I actually felt the pain months before I knew that anything was happening. It wasn’t until a lump on my pelvis appeared that I started thinking that something more than random old man pains was happening. The lump has stabilized at the size of a baseball. When the specialist I consulted suggested that I should have surgery, he assured me that, while the hernia wouldn’t be too painful, I shouldn’t wait until it was the size of a basketball. I should say not! I would have to let out all my pants, for one thing, maybe buy a larger size of underwear to accommodate the change! I had nightmares of walking past the basketball courts in my neighbourhood when a kid ran off the court to get a stray ball and, not entirely paying attention, instead grabbed my – OWWW!

Understandably, I asked to have an operation. Showing he understood what I was going through, the doctor booked a slot for seven months later. I wasn’t about to share my nightmare with him, but maybe if I had exaggerated the pain a little…

As the operation was explained to me, a mesh is inserted into your stomach and the bits of you that have leaked out is stuffed into it. (My apologies for the clinical nature of the explanation.) I imagine my insides wearing a hairnet. (It’s just this sort of imagery that dissuaded my parents from steering me towards a career in medicine.) All being well, this will keep the hole from growing and the interior of my body from becoming more of a jigsaw puzzle than it has already been.

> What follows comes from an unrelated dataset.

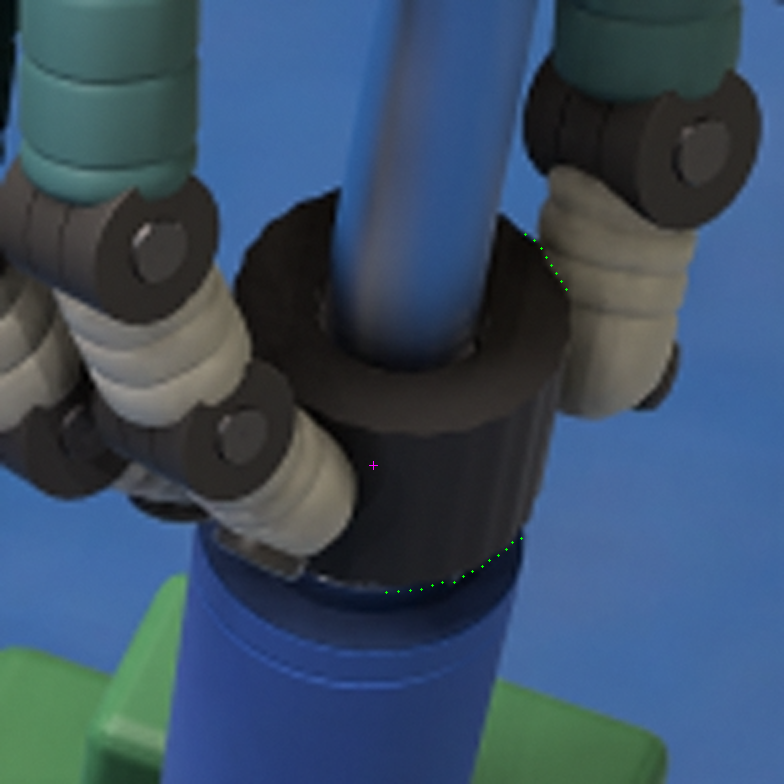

Although the pain isn’t too bad, the embarrassment of having a hernia certainly is. Before my diagnosis, I noticed I had started…dribbling down my leg after I went to the bathroom. Just a little. Just enough to be really annoying. Shaking my…male member (not of Parliament – it has never been all that ambitious) for several seconds after I thought I was done didn’t help. Rising into a squat over the toilet and vigorously shaking often helps minimize the…leakage (Gord, I sound like a Spliz Enz song!), but it doesn’t always eliminate it.

As best I can tell, the hernia is pressing on my bladder, which is interfering with my ability to pee. I could tell you that it is having a similar impact on my so-called sex life, but Les Pages aux Folles has few enough readers as it is!

Getting old is still better than the alternative, but the further into it I get, the less certain I am of that truism!